The story so far: There are far fewer women than men in India, an ill-kept secret which reveals itself time and again through the numbers. More than 13.13 lakh girls and women went missing in the country in the three years between 2019 and 2021, per Union Home Ministry data tabled in the Parliament recently. The figures compiled by the National Crime Records Bureau (NCRB) found that Madhya Pradesh, West Bengal and Maharashtra contributed to the bulk of the cases. Madhya Pradesh held the most damning record: it failed to trace 36,104 women, per NCRB’s 2021 report.
Experts, however, note that India’s calculation of women reported missing is not wholly representative of ground realities. “Women could be eloping for inter-caste or inter-faith marriage or they might be leaving an abusive situation at home. Some families also abandon women who are disabled,” explains Professor Juhi Sidharth, an Assistant Professor of Public Policy and Gender Studies at Flame University, Pune. But NCRB’s aggregate data currently doesn’t reflect these complexities.
Economist Amartya Sen in the early nineties devised the concept of “missing women” to articulate the gender bias in mortality, particularly in middle- and low-incoming nations like India and China. Women’s ratio to men was low due to two factors: skewed sex ratio at birth (due to sex-selective abortions and male preference), and excess female mortality (when women are deliberately denied adequate healthcare, education, nutrition, etc.) Mr. Sen argued more than 100 million women are simply not there as “social inequality outweighs women’s survival advantage”. The number of missing women globally has more than doubled over the past 50 years, a 2020 UNFPA report showed.
Women reported missing, however, is a different computation. The Association of Chief Police Officers (ACPO) defines a missing person as: “Anyone whose whereabouts is unknown whatever the circumstances of disappearance. They will be considered missing until located and their well-being or otherwise established.”

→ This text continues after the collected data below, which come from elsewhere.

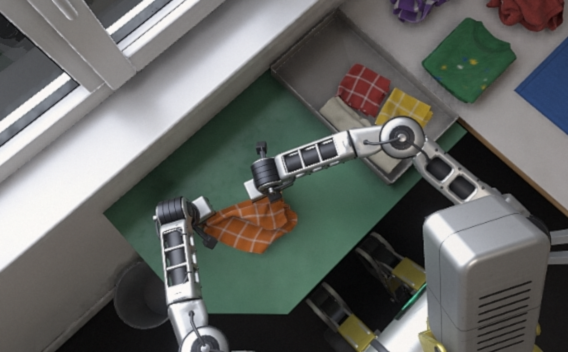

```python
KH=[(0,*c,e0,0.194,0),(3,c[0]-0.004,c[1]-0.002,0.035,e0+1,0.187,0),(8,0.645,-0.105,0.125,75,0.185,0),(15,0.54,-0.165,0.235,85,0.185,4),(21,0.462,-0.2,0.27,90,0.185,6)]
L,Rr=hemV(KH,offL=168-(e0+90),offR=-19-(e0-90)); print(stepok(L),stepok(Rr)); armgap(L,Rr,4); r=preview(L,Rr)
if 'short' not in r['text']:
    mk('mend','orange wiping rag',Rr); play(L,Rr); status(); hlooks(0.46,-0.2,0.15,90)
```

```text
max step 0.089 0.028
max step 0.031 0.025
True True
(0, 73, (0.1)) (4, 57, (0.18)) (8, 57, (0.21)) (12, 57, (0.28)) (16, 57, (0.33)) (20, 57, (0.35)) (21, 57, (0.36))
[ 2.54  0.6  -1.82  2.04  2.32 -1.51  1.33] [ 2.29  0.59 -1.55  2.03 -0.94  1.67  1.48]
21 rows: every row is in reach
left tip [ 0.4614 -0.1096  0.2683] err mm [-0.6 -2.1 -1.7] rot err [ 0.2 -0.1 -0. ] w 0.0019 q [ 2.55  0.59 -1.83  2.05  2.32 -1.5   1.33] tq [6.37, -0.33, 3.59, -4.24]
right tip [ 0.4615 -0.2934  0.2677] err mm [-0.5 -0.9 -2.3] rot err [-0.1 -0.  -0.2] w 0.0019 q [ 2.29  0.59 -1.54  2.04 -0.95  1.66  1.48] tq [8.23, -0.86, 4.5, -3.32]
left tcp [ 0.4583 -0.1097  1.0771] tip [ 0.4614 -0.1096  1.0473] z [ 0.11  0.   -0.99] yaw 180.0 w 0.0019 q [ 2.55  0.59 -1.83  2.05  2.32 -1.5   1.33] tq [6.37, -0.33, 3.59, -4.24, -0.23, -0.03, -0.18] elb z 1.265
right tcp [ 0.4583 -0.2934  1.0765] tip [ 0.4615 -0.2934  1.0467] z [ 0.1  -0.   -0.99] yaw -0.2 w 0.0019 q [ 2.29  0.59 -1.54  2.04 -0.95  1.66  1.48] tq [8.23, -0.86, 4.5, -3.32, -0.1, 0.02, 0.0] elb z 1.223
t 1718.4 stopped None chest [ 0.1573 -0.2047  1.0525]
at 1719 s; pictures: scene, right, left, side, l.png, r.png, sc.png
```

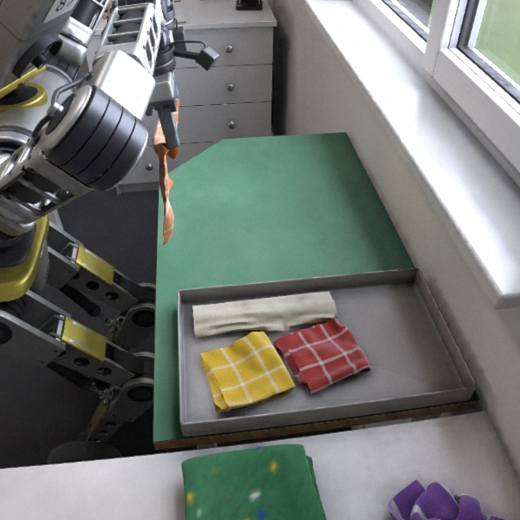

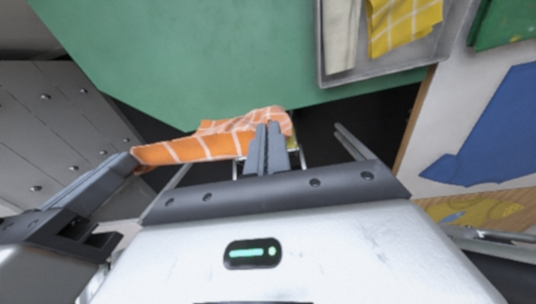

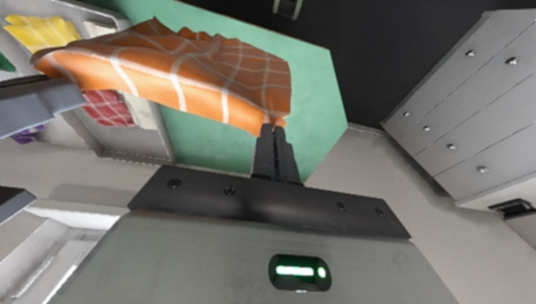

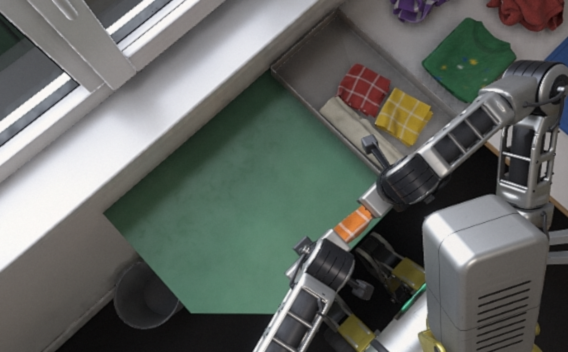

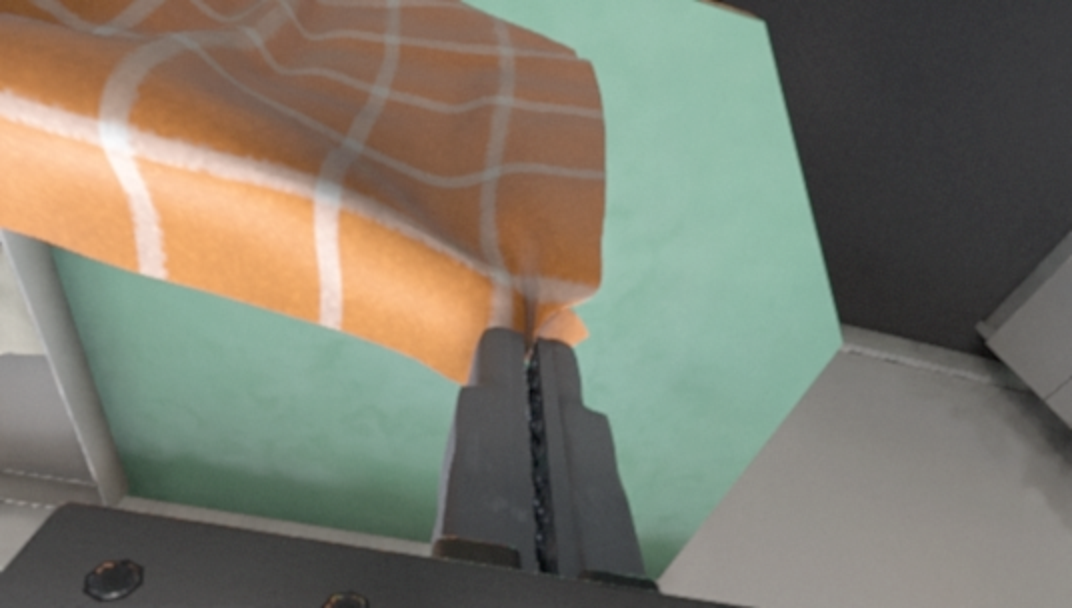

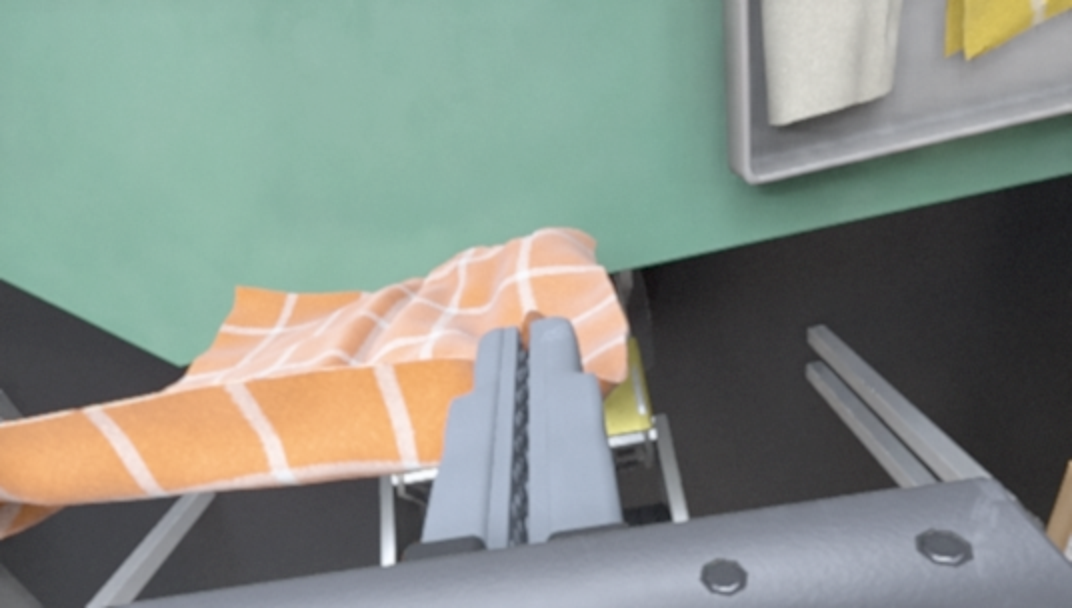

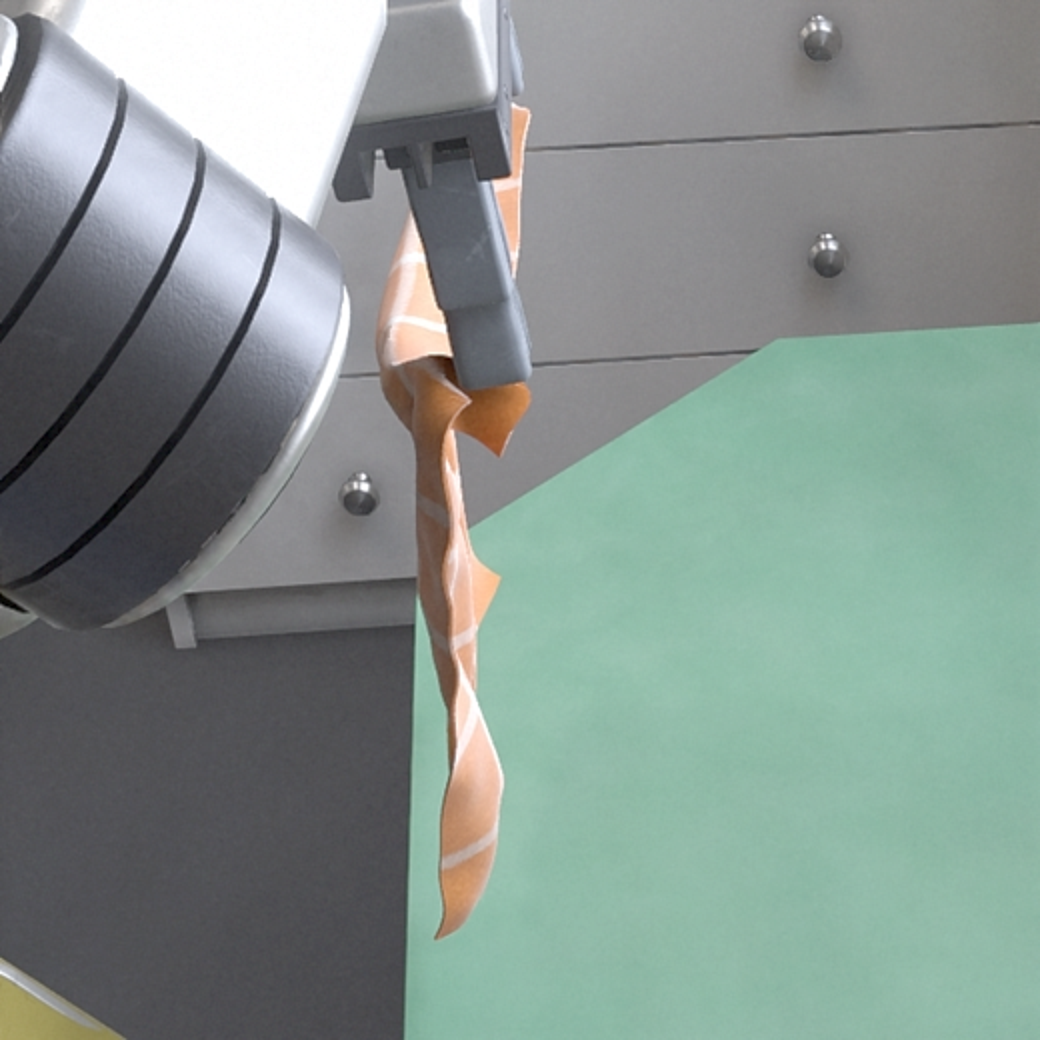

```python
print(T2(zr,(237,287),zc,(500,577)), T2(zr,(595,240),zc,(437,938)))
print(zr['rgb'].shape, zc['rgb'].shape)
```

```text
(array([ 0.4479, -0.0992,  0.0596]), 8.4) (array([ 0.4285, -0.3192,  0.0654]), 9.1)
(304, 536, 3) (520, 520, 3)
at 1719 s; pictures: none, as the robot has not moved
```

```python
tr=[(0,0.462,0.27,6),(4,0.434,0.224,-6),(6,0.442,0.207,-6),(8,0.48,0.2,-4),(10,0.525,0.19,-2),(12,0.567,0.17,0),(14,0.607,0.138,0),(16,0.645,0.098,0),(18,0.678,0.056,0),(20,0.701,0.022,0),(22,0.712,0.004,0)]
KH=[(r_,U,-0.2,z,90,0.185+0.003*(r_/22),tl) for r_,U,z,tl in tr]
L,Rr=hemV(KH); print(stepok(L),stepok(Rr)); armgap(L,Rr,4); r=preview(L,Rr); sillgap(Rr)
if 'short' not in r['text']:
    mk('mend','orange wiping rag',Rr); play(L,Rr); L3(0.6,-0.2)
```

NCRB in its report enumerates reasons for women going missing: “mental illness, miscommunication, misadventure, domestic violence and being a victim of a crime”, such as homicide, trafficking, sexual exploitation, child labour, and domestic work. Some of them “return soon after their disappearance without any harm having befallen them,” in cases where people are lost or leave out of their own volition. Others, who “run away from home due to unbearable conditions of abuse and maltreatment... [may] become vulnerable to trafficking, violence, drug addiction, prostitution and other risks of exploitation and involvement in crime.”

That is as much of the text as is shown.